I woke up in the middle of the night, feeling anxious and thirsty. I got up to go and get some water from the kitchen but stopped when I saw a man’s figure standing by the door. For some reason I did not feel startled, I just stared at his direction waiting for him to say something. The light shining from underneath the closed door projects his shadow filling most of the space on the floor.
“Why are you here?” I ask
“I don’t know, you tell me you’re the who summoned me” he replies, his voice is raspy and low. The air feels thicker with his words resonating in the room.
“No, I didn’t, I was asleep minding my own business” I started to feel annoyed. I’ve got an exam tomorrow, I can’t deal with this right now.
“Hmm, and what were you dreaming about?” he asks and I can hear the smirk on his lips.
“Some maths equations that are likely to come up in the exam tomorrow. Some that I might not be able to solve because I need to sleep and you’re interrupting that”
“I will leave if you want me to, but what about those equations. I think you need the answers to them”
“Yes I do, will you help me with that?”
“Sure, I did say that you’ve summoned me for a reason,” he says confidently. I roll my eyes
“Fine let’s do some maths, because why not. 3 am maths is so much fun” ……
I never got to finish reading that story to my peers. This is an unfinished story I wrote when I was in middle school. The teacher gave us an in-class writing assignment, he said free your imaginations and tell me a story. We had 30 minutes to write then we all got a chance to read it to the class out loud. The other kids wrote about romance, cars, the future and whatnot. When I stood in front of the class and started reading mine the boys heckled and the girls gave me stares like I was crazy.
“oooh, a man in your room in the middle of the night” I remember one of the boys yelling from the back of the classroom.
I can’t remember how the story ended and what was the punch line. But I remember being happy with the story, I thought that what I wrote was very creative and it had a different approach to story writing. And that happiness got taken away from me when my writing style was ridiculed by my classmates. The teacher did not come to my rescue either, he just stood there waiting for me to finish reading, he had an uncomfortable smile. I stood in front of the class feeling embarrassed and thinking why couldn’t I just write about what I do after school. Why couldn’t I just write something “normal”, one guy wrote about how sleeping is his favourite hobby after all and that got received well by everybody. They clapped for him and everything.

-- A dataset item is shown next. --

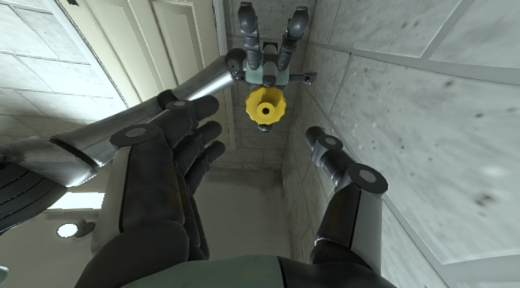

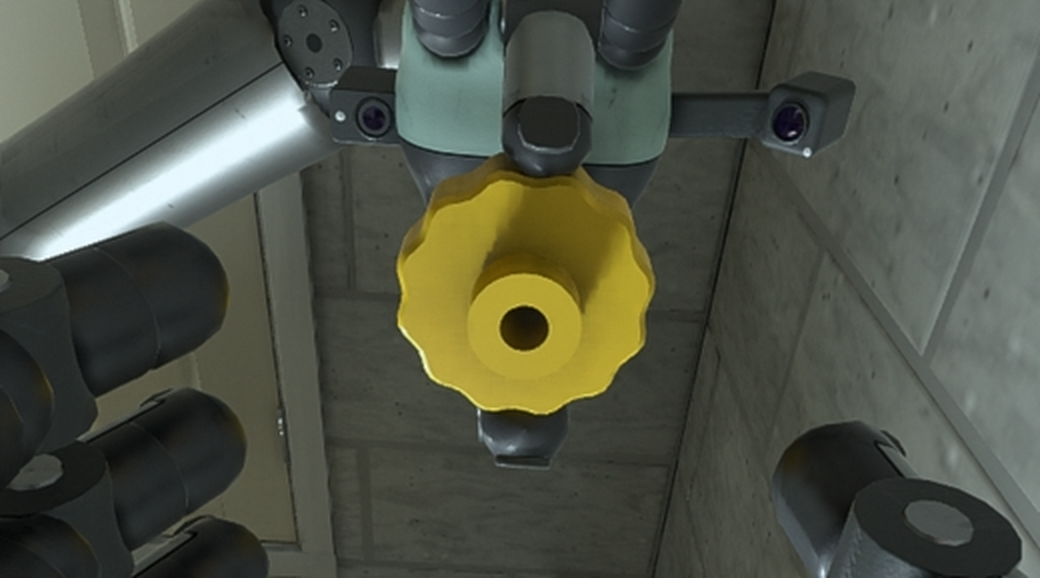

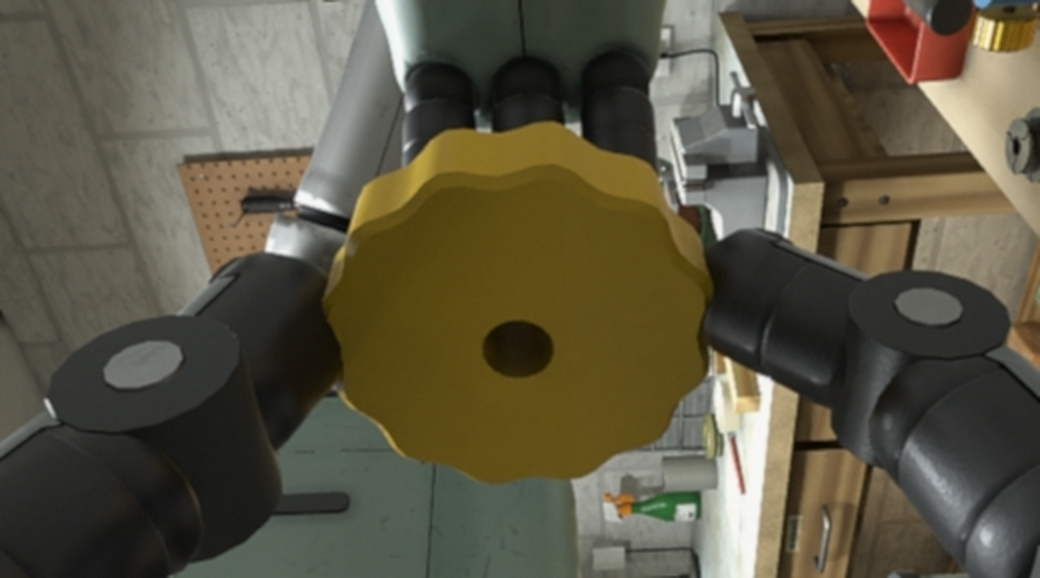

I felt so sad that I didn’t get to finish my story but I told the boys to shut up and I stared back at the girls and walked back to my seat. They laughed as I walked back. Nobody understood what I was talking about, the whole class laughed and the teacher told me to rewrite something more appropriate. He smirked with them.
Looking back at that memory, it is definitely one that hindered my creative writing. There is always a thought at the back of my mind, what if it’s too much, what if nobody understands what I write.
Yet with every sentence, I write these days I crush those thoughts. I silence the laughs and the heckles that I heard that day. I owe it to 14 years old me to keep writing about the strange old men in my room and about the shadows that whisper to me about maths equations.